The Predictive Power of Work Industry

By Kevin Reuning (@KevinReuning)

In my previous blog post, we looked at how class is more than just income and education and showed that particular job types can help us predict support for a generic Democrat. Today we are going to take this a step further and try to answer a related question: how much does knowing someone’s work industry help us predict support for Democratic candidates?

This might sound like the same question we already answered but there are some fine differences between the two. It is possible for work industry to be related to support without being a useful piece of information. If work industry only changes the probability of Dem support by 1 percentage point then it is still related, but it is unlikely to be worth the cost for activists and practitioners to collect when building models.

There are a variety of ways to test this. Here we will build several models of Democratic support using a random forest, train them on 90 percent of our data and then use that remaining 10 percent to evaluate our models. Random forests are a machine learning tool that is relatively simple to understand. They are based on decision trees where you use predictors to partition the data into sets that internally are the same while keeping the sets as different from each other as possible. Ideally, a decision tree would identify a predictor that would perfectly separate Democrats and Republicans. By itself, decision trees can be problematic so a random forest uses randomization and multiple constrained decision trees.

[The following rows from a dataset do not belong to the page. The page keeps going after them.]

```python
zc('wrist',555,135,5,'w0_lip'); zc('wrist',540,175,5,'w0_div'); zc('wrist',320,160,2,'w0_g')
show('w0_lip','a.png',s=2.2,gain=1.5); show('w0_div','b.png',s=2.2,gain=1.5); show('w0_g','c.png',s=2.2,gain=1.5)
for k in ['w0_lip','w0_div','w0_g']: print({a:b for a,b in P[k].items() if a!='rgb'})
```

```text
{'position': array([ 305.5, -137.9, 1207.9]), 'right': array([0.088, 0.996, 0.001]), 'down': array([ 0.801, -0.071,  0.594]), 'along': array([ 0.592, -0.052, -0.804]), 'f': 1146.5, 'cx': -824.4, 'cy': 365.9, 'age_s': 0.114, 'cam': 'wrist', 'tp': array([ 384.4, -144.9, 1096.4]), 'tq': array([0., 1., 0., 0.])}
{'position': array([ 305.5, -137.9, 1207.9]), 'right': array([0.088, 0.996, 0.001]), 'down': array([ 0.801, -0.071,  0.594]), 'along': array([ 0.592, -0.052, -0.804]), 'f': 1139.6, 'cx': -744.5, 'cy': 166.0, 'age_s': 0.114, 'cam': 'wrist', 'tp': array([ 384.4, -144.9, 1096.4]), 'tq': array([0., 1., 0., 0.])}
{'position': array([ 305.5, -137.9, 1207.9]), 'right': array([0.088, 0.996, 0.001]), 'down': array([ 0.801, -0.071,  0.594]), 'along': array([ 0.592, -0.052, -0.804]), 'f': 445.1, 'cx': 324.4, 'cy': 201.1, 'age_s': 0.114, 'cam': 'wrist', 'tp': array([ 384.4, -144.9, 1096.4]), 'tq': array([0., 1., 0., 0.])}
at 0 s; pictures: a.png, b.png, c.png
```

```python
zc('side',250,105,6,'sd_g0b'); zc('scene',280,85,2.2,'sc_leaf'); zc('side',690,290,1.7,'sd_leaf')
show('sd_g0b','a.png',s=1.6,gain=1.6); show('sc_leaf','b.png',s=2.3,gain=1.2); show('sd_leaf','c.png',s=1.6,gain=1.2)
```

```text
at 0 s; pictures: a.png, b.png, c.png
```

I created seven models in total. The first is a baseline which includes age, gender, race, and union/non-union. This will be used to get an idea of a bare minimum of how well we should do. Next, I create three models with either education, income, or occupation type to see how each of these individually improve our predictions. Finally, I created another set with pairwise combinations of each of these variables to see how well the model does if we could include two out of the three. You might notice that I don’t include ideology, I’ll delve into that in a moment.

Below plots Receiver Operating Characteristic (ROC) Curves for each model on the held-out data. ROC curves are useful as the model gives us probability predictions which have to be translated into either a 0 (not a Dem supporter) or a 1 (a Dem supporter). The cutoff could be at 0.5, or at any point between 0 and 1 and where we place that cutoff will determine the degree of true positives (a good thing) and false positives (a bad thing). ROC curves show how true positives and false positives vary and what we want is a line that follows the top left border and so has a high true positive rate at even low levels of the false positive rate.

 
_roc.png
 

The left plot shows the difference between the models with only one variable added. Adding education or income barely moves the needle compared to the baseline model. The model with occupation outperforms them all. On the right, we have the models that include two out of three of the variables. Here we see a substantial difference from the baseline but only in models that include work as one of the variables. Work industry then is a more useful predictor than either income or education, which are commonly included for get out the vote/persuasion modeling.

One caution. If we include ideology then the substantive differences shrink because ideology does such a good job of predicting support (there is little room left for improvement). One way of conceptualizing this is by looking at variable importance in a full random forest model. Mean decrease in Gini is a measure of how much the variable increases the homogeneity of the sets.

 
_imp.png
 

Ideology does a lot of work in creating more homogeneous sets. Work type though does better than any other variable except for ideology. It outperforms race, income, and education. The chart below shows another version of the model that does not include ideology. Here again, we see the importance of work type.

 
imp.png
 

Academics have understood the importance of occupational difference for a long time and it is time for political practitioners to embrace this as well. Part of the difficulty in using occupational categories is likely the large number of categories it creates which can be intimidating to use. At Data for Progress we suspect that there might be a set of questions that get at relevant differences across occupations such as if someone has to be licensed, if they deal directly with customers/clients, how often they use a computer in their work and if they have employees that report to them. We hope to test these questions in future research so if you have other ideas, feel free to reach out.